Your voice can be heard

As grim as this is, don’t get the idea that it’s all bad news. Facing a revolt by voters, top state officials in Ohio are calling on lawmakers to repeal a voter suppression law passed last year that shortens the early voting period.

Bad legislation was shelved in Maine last November when citizens voted overwhelmingly to defeat legislation that would have ended same-day voter registration.

A recent state hearing in Florida spotlighted voter suppression.

Coalitions in Tennessee and Wisconsin are helping prospective voters obtain IDs, and groups such as the NAACP, Voces de la Frontera and the American Civil Liberties Union are bringing lawsuits against Wisconsin’s new voter ID law.

The U.S. Justice Department is reviewing voter legislation in states and jurisdictions subject to the federal Voting Rights Act. “We need election systems that are free from fraud, discrimination and partisan influence—and that are more, not less, accessible to the citizens of this country,” U.S. Attorney General Eric Holder said during a speech in Austin, Texas, last December. He urged Americans to speak out and “raise awareness about what’s at stake.”

Holder made those remarks shortly after the Justice Department rejected a voter identification law passed by the South Carolina Legislature, on the grounds that it discriminated against minorities and thus violated the federal Voting Rights Act.

"The issue is horrible," says Victor George Sánchez, president of the United States Student Association. "It’s not really likely these laws will be overturned, so strategically, we’re doing education and agitation to activate change down the road. We plan to do lots of education forums and peer-to-peer contacts.”

In Alabama, the annual commemoration of the historic 1965 Selma-to-Montgomery voting rights march led by Martin Luther King Jr. will take on national significance this year.
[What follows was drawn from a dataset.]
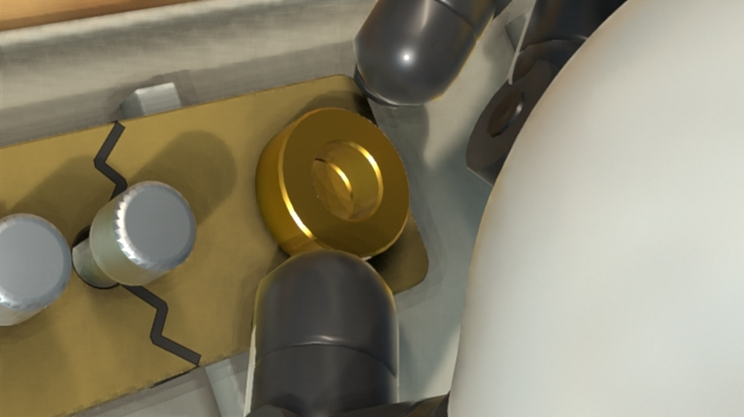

Alabama AFT members will join other voting and immigrant rights activists marching to defeat voter suppression laws and reverse anti-immigrant laws nationwide. “Alabama could become one of those states where you have to prove you’re a U.S. citizen to vote,” says Derryn Moten, co-president of the Faculty-Staff Alliance/AFT at Alabama State University.

With the remembrance of Bloody Sunday, the five-day march will begin on March 4 at the Edmund Pettus Bridge in Selma and end with a rally at the Alabama State Capitol in Montgomery on March 9, where AFT president Randi Weingarten will speak.

The University of Wisconsin has committed resources to helping ensure that students have the right photo IDs to qualify to vote, but it is costing tens of thousands of dollars.

"My personal beef," says Rebane of the TAA, “is that we are fighting for funding for higher education and we are facing huge budget cuts. Now we have this unfunded mandate.

"Conservatives like to talk about responsible spending, and this is totally irresponsible—to address a problem that doesn’t exist."